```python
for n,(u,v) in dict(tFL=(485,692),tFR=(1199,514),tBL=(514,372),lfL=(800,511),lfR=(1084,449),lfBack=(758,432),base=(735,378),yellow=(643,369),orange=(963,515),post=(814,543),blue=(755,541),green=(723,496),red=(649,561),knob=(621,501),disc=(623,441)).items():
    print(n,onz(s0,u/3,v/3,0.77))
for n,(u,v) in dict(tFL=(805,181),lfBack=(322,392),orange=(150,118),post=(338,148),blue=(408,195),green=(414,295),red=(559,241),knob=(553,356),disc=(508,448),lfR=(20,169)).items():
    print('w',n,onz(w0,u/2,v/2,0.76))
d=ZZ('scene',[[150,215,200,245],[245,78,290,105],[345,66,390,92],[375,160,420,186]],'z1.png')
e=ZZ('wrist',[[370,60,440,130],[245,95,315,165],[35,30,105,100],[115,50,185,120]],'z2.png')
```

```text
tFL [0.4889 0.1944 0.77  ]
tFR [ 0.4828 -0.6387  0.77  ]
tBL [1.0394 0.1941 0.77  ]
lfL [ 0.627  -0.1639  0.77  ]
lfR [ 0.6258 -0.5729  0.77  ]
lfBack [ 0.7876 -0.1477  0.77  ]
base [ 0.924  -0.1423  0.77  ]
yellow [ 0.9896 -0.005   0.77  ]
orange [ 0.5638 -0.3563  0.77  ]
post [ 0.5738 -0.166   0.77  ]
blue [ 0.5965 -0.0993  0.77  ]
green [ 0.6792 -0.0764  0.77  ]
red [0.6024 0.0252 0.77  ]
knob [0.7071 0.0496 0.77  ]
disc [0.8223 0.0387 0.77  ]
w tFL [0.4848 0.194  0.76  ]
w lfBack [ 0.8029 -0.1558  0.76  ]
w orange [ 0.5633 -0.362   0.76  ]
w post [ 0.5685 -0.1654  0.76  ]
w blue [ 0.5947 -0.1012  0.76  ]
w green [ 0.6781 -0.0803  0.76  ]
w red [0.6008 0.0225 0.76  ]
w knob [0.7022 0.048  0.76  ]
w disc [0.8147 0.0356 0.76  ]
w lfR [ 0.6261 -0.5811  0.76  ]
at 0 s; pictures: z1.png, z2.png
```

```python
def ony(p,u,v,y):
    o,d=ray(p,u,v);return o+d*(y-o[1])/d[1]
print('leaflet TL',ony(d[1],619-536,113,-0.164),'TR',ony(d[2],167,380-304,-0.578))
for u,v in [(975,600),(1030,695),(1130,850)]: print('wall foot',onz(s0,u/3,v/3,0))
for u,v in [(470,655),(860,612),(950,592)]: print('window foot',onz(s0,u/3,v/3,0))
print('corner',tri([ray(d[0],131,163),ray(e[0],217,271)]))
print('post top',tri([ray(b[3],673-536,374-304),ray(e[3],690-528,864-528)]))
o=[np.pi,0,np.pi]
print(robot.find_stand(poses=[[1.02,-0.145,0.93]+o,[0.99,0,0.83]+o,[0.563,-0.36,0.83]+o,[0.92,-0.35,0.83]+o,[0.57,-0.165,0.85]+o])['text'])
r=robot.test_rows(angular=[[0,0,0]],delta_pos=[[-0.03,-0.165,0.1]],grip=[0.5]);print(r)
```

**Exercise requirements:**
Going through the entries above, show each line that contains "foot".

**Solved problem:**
for u,v in [(975,600),(1030,695),(1130,850)]: print('wall foot',onz(s0,u/3,v/3,0))
for u,v in [(470,655),(860,612),(950,592)]: print('window foot',onz(s0,u/3,v/3,0))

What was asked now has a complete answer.